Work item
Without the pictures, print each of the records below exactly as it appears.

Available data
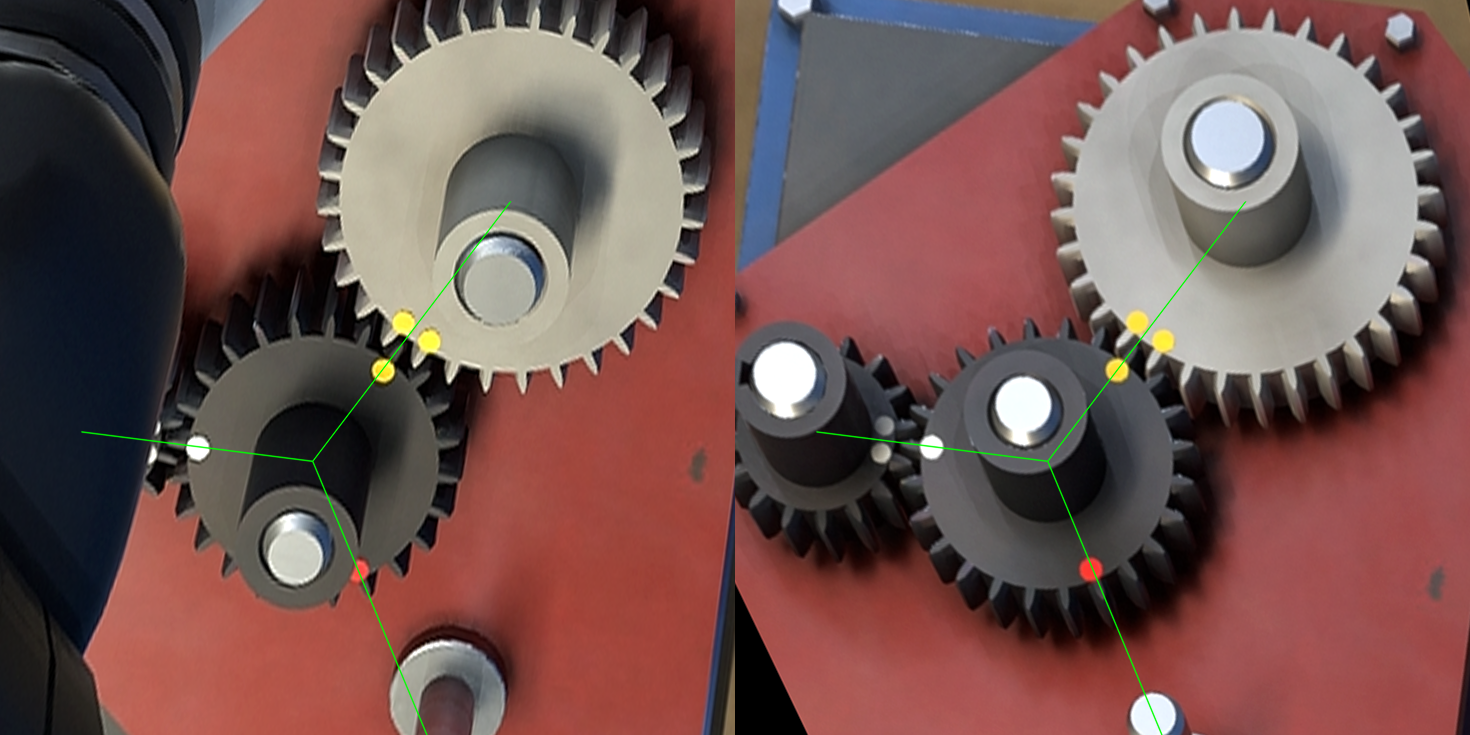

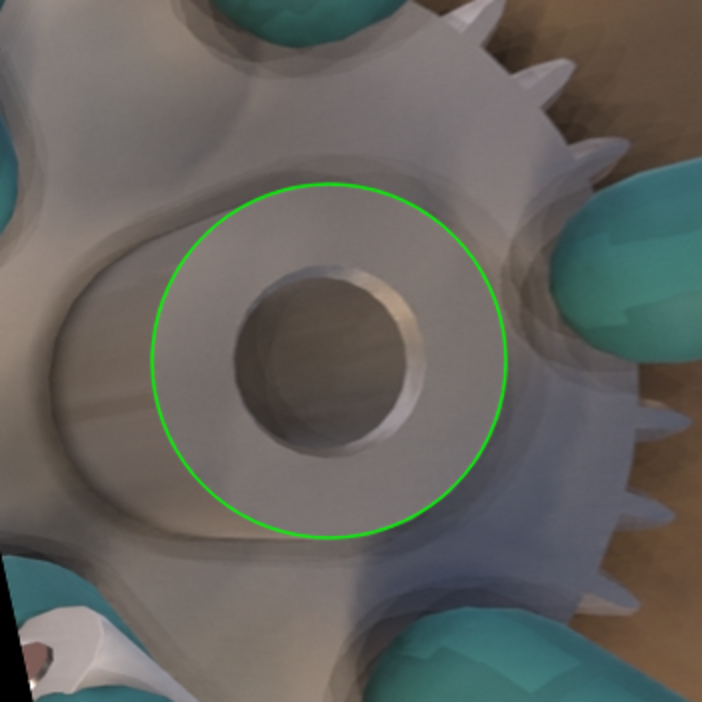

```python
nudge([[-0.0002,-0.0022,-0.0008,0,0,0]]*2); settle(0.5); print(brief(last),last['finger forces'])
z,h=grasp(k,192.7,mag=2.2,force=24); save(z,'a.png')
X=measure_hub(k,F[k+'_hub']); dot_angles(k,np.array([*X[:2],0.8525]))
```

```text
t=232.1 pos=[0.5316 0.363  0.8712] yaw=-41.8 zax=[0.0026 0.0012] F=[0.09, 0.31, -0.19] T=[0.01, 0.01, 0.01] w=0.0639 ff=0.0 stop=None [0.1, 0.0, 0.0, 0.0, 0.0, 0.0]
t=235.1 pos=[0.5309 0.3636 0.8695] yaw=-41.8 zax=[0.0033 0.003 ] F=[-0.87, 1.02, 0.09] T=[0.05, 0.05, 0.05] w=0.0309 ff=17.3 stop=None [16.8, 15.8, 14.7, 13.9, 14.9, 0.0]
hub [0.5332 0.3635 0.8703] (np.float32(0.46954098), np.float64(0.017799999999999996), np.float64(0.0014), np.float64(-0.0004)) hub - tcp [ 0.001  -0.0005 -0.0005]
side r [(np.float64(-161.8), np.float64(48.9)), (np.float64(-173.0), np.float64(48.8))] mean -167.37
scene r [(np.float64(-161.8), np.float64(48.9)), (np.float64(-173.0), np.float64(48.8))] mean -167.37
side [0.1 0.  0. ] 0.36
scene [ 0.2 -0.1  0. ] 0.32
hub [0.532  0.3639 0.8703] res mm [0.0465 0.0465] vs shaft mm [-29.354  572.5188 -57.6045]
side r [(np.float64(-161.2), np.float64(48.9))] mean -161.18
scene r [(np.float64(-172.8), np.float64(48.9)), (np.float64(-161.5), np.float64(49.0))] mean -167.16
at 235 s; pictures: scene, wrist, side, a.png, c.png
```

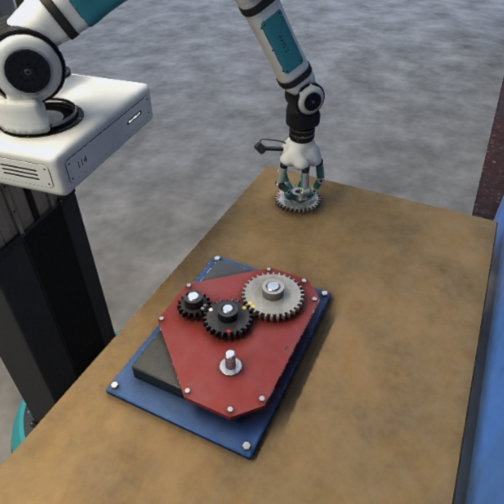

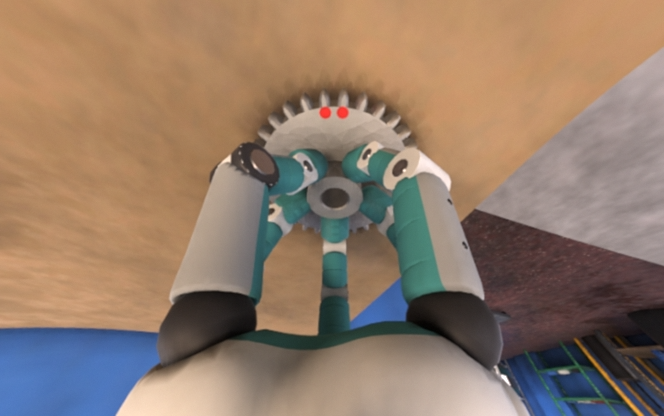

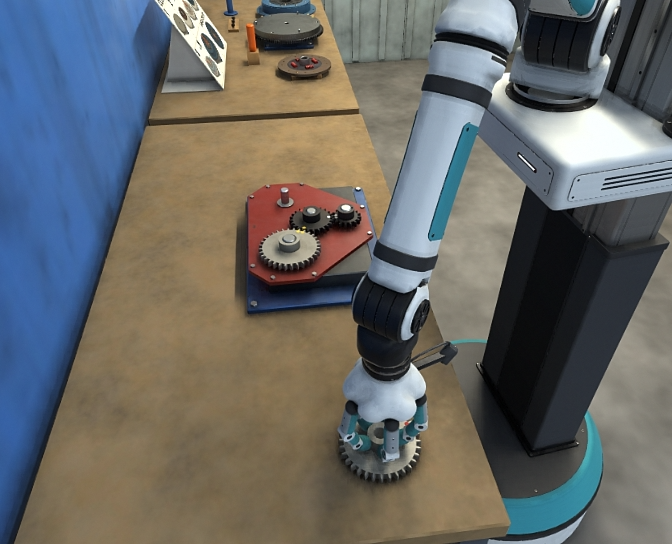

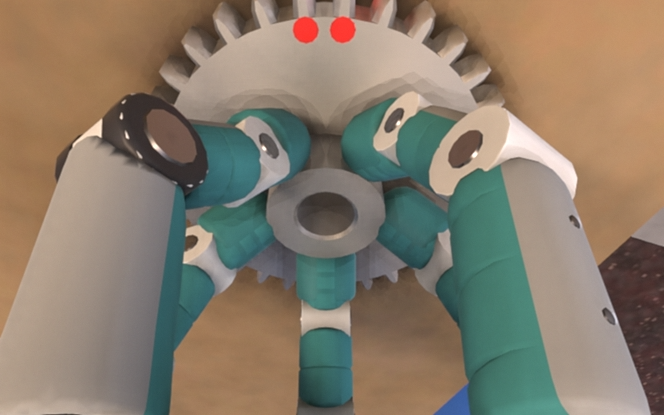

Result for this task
```python
nudge([[-0.0002,-0.0022,-0.0008,0,0,0]]*2); settle(0.5); print(brief(last),last['finger forces'])
z,h=grasp(k,192.7,mag=2.2,force=24); save(z,'a.png')
X=measure_hub(k,F[k+'_hub']); dot_angles(k,np.array([*X[:2],0.8525]))
```

```text
t=232.1 pos=[0.5316 0.363  0.8712] yaw=-41.8 zax=[0.0026 0.0012] F=[0.09, 0.31, -0.19] T=[0.01, 0.01, 0.01] w=0.0639 ff=0.0 stop=None [0.1, 0.0, 0.0, 0.0, 0.0, 0.0]
t=235.1 pos=[0.5309 0.3636 0.8695] yaw=-41.8 zax=[0.0033 0.003 ] F=[-0.87, 1.02, 0.09] T=[0.05, 0.05, 0.05] w=0.0309 ff=17.3 stop=None [16.8, 15.8, 14.7, 13.9, 14.9, 0.0]
hub [0.5332 0.3635 0.8703] (np.float32(0.46954098), np.float64(0.017799999999999996), np.float64(0.0014), np.float64(-0.0004)) hub - tcp [ 0.001  -0.0005 -0.0005]
side r [(np.float64(-161.8), np.float64(48.9)), (np.float64(-173.0), np.float64(48.8))] mean -167.37
scene r [(np.float64(-161.8), np.float64(48.9)), (np.float64(-173.0), np.float64(48.8))] mean -167.37
side [0.1 0.  0. ] 0.36
scene [ 0.2 -0.1  0. ] 0.32
hub [0.532  0.3639 0.8703] res mm [0.0465 0.0465] vs shaft mm [-29.354  572.5188 -57.6045]
side r [(np.float64(-161.2), np.float64(48.9))] mean -161.18
scene r [(np.float64(-172.8), np.float64(48.9)), (np.float64(-161.5), np.float64(49.0))] mean -167.16
at 235 s; pictures: scene, wrist, side, a.png, c.png
```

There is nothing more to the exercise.